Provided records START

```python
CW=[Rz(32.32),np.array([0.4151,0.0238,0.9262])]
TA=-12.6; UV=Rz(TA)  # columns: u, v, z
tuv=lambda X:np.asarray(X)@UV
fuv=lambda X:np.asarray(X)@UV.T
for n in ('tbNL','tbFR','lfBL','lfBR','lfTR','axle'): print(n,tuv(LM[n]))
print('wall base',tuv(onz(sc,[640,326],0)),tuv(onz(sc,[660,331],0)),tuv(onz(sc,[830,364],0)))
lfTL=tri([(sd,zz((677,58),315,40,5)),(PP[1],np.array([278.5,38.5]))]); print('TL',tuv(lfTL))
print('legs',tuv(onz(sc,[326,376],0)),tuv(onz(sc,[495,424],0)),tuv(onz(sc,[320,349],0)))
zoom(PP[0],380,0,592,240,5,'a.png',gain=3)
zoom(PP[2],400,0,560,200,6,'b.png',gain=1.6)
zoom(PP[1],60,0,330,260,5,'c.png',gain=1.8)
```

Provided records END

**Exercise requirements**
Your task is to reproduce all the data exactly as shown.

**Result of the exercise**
```python
CW=[Rz(32.32),np.array([0.4151,0.0238,0.9262])]
TA=-12.6; UV=Rz(TA)  # columns: u, v, z
tuv=lambda X:np.asarray(X)@UV
fuv=lambda X:np.asarray(X)@UV.T
for n in ('tbNL','tbFR','lfBL','lfBR','lfTR','axle'): print(n,tuv(LM[n]))
print('wall base',tuv(onz(sc,[640,326],0)),tuv(onz(sc,[660,331],0)),tuv(onz(sc,[830,364],0)))
lfTL=tri([(sd,zz((677,58),315,40,5)),(PP[1],np.array([278.5,38.5]))]); print('TL',tuv(lfTL))
print('legs',tuv(onz(sc,[326,376],0)),tuv(onz(sc,[495,424],0)),tuv(onz(sc,[320,349],0)))
zoom(PP[0],380,0,592,240,5,'a.png',gain=3)
zoom(PP[2],400,0,560,200,6,'b.png',gain=1.6)
zoom(PP[1],60,0,330,260,5,'c.png',gain=1.8)
```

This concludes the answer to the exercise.